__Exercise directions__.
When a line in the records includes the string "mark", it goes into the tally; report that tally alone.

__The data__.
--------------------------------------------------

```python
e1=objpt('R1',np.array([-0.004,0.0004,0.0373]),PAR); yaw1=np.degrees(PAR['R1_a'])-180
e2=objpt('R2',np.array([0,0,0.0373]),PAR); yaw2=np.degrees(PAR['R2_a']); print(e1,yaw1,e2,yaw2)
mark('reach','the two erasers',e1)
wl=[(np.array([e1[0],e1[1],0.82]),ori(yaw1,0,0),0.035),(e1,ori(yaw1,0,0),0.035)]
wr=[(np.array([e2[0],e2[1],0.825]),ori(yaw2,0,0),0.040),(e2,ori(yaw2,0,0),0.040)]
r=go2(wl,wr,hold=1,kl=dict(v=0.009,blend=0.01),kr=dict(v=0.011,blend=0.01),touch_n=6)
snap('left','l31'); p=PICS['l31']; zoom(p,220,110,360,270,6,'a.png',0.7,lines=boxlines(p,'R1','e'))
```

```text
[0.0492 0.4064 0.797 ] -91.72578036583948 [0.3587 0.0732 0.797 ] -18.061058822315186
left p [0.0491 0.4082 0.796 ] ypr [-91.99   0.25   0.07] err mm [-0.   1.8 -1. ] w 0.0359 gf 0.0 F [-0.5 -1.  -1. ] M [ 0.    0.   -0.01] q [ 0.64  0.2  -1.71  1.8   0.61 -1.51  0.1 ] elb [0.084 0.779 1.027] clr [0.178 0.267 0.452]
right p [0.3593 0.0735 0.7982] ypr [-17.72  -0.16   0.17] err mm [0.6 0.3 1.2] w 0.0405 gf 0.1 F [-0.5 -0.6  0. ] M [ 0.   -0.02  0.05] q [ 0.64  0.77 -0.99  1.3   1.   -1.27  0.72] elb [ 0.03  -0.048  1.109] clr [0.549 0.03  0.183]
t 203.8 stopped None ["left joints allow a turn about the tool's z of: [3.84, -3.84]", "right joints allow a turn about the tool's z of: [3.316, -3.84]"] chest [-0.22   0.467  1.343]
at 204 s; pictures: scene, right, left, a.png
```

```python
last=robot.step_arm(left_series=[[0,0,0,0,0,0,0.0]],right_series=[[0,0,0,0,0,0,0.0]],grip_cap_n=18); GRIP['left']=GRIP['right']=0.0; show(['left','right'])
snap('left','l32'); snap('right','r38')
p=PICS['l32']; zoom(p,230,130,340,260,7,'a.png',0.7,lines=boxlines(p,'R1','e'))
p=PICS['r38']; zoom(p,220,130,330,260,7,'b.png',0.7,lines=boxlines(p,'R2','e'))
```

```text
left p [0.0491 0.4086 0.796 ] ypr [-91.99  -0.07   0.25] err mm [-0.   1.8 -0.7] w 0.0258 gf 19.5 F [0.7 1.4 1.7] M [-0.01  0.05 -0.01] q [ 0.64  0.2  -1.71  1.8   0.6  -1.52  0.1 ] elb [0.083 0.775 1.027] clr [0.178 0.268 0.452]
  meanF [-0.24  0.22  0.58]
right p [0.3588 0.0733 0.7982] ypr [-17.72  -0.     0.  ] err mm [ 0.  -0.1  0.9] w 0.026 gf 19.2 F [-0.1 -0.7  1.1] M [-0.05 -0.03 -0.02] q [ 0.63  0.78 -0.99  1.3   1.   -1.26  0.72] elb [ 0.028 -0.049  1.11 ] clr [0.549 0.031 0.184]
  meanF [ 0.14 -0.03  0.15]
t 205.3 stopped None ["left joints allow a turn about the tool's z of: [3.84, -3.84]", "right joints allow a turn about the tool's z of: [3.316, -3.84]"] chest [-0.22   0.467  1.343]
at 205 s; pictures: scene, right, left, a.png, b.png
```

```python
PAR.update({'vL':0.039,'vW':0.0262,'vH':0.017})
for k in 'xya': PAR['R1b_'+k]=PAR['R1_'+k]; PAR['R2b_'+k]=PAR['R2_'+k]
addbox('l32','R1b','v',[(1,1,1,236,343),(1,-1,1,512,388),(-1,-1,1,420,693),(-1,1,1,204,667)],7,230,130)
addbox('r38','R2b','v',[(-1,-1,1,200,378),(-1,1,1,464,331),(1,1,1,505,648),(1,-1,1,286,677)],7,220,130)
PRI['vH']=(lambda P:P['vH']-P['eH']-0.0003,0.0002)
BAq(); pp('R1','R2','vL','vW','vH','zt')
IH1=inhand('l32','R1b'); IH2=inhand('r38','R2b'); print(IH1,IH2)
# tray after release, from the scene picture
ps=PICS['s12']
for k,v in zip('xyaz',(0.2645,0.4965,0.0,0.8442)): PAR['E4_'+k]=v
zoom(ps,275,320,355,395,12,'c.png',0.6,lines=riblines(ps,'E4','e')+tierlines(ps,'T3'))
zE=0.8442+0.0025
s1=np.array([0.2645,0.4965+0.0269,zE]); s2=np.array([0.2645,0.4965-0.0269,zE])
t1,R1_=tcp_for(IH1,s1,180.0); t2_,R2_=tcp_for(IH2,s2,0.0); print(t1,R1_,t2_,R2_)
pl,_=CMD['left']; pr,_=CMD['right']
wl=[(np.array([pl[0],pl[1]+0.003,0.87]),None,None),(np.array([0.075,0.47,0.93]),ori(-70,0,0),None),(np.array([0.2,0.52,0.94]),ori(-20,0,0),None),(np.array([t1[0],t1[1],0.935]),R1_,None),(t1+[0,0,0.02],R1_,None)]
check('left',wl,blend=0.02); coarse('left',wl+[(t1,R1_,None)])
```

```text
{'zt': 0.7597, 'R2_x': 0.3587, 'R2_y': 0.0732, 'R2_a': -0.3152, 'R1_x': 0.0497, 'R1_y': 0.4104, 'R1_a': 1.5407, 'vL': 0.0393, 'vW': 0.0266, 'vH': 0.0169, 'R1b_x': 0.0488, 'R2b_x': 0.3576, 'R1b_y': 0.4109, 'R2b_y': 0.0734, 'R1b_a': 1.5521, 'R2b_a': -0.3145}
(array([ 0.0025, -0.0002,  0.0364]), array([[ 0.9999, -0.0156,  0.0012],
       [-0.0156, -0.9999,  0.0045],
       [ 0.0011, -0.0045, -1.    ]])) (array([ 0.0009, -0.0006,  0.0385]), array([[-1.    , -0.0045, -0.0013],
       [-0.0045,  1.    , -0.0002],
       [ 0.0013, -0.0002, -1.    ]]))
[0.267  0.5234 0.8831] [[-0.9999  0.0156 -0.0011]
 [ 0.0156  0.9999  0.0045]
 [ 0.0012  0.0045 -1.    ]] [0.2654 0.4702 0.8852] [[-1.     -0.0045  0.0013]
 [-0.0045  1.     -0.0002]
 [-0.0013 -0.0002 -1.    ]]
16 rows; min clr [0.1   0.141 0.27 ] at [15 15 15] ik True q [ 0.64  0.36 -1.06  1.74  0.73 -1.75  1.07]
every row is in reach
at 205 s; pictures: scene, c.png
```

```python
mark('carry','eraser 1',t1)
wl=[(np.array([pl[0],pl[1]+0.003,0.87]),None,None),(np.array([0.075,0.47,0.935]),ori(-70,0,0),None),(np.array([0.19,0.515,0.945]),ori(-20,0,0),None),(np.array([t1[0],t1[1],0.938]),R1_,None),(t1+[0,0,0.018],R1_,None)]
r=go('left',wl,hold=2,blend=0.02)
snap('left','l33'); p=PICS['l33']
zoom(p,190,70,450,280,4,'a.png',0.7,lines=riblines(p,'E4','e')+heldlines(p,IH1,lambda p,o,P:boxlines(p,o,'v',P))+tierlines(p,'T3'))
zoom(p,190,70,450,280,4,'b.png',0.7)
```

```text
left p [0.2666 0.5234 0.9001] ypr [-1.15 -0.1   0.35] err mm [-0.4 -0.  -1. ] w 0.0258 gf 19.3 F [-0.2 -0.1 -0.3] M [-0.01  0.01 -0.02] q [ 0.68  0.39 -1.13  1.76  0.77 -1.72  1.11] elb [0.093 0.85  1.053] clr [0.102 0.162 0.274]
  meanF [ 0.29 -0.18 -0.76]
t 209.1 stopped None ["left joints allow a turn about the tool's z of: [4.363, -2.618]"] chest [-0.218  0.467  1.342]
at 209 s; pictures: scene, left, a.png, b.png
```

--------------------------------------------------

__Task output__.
2